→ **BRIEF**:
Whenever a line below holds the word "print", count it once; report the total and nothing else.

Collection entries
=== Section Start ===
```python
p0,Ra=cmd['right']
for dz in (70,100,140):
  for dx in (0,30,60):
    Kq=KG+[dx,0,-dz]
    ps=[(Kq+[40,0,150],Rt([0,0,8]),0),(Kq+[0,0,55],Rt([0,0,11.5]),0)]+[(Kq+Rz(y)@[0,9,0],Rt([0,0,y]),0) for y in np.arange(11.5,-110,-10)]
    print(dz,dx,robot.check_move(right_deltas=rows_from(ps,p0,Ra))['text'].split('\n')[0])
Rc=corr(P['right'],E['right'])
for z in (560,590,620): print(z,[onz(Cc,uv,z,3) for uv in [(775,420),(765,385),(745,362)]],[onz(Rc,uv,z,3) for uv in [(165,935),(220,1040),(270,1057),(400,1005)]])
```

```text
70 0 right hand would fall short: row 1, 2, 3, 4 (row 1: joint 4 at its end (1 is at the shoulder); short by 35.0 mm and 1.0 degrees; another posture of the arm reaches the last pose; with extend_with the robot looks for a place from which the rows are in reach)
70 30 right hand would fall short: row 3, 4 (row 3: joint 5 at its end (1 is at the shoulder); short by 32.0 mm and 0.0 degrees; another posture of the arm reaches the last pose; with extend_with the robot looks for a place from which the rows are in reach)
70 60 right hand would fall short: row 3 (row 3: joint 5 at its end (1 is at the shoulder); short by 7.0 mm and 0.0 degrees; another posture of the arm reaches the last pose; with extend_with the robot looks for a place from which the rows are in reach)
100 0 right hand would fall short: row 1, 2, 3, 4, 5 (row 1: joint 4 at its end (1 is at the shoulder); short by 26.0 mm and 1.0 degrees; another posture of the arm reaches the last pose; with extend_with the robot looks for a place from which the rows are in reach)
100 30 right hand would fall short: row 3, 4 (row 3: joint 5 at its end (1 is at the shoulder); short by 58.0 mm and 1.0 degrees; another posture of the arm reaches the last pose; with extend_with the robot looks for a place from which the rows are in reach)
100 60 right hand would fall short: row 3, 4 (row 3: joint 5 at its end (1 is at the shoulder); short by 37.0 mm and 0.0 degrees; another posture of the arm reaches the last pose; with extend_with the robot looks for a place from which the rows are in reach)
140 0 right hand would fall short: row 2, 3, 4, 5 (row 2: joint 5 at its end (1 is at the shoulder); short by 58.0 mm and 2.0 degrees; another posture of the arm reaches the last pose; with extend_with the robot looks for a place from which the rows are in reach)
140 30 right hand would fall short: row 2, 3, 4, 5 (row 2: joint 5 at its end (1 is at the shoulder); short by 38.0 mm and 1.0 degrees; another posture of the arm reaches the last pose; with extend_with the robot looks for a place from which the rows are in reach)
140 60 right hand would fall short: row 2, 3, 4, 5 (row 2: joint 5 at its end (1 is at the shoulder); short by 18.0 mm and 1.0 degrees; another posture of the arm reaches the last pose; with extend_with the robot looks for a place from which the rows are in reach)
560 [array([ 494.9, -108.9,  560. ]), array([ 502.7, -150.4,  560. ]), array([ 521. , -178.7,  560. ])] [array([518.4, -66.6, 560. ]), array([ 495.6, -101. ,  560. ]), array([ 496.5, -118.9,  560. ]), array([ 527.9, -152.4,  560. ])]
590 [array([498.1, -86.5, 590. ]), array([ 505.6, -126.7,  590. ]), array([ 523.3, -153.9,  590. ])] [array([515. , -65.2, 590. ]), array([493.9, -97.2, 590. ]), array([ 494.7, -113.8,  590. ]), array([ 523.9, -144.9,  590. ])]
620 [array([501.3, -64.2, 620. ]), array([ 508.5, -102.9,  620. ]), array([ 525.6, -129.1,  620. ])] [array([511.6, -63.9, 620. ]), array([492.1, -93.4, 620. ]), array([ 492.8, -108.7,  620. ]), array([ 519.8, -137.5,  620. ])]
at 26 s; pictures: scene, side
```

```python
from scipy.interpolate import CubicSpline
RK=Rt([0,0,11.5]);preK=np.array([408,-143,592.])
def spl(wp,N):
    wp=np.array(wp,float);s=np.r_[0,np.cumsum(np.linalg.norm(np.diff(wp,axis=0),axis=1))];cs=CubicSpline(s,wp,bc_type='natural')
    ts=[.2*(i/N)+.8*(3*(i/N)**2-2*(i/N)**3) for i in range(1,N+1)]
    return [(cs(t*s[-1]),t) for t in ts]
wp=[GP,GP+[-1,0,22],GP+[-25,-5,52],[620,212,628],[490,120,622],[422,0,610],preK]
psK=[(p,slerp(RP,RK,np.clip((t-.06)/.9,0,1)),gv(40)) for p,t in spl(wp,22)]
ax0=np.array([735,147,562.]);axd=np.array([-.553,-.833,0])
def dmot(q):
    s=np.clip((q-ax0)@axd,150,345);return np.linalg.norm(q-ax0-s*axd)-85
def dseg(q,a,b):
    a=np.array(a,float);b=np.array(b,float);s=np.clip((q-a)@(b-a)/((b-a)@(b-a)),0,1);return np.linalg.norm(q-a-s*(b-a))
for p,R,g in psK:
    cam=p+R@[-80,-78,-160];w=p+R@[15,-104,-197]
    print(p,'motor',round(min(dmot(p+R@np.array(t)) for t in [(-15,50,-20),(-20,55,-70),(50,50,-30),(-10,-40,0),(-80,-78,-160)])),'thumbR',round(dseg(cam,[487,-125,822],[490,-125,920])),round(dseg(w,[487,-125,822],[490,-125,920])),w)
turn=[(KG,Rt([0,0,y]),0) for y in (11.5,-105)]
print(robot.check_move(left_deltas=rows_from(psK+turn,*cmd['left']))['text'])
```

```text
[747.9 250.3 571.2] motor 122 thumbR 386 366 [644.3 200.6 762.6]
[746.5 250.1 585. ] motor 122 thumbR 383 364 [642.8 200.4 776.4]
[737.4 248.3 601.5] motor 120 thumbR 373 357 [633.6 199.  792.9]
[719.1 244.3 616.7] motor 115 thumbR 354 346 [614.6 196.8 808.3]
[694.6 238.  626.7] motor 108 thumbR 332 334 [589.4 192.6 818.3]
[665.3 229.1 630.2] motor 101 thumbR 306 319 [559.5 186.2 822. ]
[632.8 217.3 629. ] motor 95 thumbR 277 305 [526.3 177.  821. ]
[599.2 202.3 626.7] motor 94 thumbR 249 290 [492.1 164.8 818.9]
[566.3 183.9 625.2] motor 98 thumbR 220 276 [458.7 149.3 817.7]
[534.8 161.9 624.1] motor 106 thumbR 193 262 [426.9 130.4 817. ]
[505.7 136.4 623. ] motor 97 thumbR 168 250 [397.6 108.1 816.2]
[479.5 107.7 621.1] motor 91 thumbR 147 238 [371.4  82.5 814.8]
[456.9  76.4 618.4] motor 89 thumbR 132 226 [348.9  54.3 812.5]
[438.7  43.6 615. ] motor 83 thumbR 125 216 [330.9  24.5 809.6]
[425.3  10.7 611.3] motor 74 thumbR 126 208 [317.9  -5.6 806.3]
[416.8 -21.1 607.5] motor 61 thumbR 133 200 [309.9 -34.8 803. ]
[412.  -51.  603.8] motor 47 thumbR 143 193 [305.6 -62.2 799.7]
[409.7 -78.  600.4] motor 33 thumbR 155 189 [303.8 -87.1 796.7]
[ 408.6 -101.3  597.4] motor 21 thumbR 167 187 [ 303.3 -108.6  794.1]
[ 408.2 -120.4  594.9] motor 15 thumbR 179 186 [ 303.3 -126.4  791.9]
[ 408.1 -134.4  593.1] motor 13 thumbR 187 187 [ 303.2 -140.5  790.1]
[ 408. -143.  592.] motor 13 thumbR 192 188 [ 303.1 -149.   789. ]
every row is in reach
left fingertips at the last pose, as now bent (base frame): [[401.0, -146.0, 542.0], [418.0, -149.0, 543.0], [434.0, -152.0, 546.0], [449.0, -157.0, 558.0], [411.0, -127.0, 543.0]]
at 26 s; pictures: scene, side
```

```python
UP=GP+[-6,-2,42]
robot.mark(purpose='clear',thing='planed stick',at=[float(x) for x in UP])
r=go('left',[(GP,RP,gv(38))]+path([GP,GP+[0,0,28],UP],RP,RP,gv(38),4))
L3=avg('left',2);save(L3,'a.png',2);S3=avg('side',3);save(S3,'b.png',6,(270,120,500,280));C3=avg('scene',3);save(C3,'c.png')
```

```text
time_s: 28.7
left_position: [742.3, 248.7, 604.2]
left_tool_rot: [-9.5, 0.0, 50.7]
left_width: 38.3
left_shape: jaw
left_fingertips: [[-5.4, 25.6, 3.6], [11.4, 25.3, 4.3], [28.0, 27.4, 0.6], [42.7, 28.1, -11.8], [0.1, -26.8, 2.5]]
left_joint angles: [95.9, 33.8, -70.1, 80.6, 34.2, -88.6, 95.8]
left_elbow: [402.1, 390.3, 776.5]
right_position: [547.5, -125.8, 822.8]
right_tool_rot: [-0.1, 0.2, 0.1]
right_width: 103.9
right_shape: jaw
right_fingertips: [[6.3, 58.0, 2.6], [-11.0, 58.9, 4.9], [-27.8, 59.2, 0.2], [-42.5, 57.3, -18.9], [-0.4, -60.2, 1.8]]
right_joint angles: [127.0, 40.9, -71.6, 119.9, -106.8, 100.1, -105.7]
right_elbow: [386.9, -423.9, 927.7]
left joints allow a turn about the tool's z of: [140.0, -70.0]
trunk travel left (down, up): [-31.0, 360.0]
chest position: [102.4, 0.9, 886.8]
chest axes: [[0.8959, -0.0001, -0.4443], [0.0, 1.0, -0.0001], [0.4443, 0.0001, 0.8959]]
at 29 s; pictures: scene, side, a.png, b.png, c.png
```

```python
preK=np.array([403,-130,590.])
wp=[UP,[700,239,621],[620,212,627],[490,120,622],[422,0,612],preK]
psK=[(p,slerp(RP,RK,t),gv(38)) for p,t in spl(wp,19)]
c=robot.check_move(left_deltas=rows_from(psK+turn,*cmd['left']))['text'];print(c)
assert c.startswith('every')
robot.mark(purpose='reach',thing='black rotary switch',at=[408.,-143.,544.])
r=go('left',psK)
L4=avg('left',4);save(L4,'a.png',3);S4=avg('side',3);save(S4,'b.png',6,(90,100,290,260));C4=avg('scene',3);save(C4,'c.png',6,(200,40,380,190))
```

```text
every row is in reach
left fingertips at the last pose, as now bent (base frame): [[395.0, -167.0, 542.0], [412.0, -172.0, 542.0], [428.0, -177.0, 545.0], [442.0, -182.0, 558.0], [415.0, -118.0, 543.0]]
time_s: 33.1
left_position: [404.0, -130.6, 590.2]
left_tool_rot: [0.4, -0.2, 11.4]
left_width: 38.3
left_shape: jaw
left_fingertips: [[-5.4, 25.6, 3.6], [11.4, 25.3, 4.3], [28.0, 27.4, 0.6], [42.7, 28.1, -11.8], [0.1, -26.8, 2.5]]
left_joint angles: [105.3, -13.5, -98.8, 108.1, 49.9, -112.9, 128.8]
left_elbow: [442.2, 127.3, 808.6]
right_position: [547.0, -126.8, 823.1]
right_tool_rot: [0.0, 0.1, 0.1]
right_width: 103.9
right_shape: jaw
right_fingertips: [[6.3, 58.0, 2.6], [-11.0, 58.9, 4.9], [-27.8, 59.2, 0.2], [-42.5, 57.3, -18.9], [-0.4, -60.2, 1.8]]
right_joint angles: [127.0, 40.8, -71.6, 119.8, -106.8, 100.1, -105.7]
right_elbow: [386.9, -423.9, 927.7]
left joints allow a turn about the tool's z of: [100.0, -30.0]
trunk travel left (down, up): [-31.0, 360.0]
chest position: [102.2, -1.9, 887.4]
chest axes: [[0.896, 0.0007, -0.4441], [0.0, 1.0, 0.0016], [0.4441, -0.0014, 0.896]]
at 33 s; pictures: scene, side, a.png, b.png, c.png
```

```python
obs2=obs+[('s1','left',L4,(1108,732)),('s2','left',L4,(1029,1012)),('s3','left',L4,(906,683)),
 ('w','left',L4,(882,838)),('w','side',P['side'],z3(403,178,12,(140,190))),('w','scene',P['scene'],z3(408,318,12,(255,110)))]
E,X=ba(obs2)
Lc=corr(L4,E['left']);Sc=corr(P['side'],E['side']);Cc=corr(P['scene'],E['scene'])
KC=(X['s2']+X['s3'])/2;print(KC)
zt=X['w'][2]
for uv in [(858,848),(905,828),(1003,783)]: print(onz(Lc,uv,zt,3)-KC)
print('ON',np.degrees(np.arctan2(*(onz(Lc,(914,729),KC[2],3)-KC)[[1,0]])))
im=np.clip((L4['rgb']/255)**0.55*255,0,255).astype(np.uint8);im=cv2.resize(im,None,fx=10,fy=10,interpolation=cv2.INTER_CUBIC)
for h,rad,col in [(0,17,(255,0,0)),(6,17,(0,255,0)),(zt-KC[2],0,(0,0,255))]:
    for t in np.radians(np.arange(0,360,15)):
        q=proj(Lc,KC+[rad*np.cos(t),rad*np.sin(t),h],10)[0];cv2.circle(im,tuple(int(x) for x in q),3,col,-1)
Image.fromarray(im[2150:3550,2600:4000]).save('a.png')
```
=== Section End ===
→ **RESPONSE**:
8